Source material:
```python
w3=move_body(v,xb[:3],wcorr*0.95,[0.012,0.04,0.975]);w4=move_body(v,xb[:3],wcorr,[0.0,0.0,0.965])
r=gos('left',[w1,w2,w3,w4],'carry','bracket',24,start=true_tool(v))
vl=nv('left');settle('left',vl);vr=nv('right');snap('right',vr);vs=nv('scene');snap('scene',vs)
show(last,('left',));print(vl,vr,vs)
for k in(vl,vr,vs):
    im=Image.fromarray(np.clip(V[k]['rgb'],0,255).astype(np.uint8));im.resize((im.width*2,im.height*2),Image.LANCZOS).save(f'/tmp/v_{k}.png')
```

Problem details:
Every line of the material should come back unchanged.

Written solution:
```python
w3=move_body(v,xb[:3],wcorr*0.95,[0.012,0.04,0.975]);w4=move_body(v,xb[:3],wcorr,[0.0,0.0,0.965])
r=gos('left',[w1,w2,w3,w4],'carry','bracket',24,start=true_tool(v))
vl=nv('left');settle('left',vl);vr=nv('right');snap('right',vr);vs=nv('scene');snap('scene',vs)
show(last,('left',));print(vl,vr,vs)
for k in(vl,vr,vs):
    im=Image.fromarray(np.clip(V[k]['rgb'],0,255).astype(np.uint8));im.resize((im.width*2,im.height*2),Image.LANCZOS).save(f'/tmp/v_{k}.png')
```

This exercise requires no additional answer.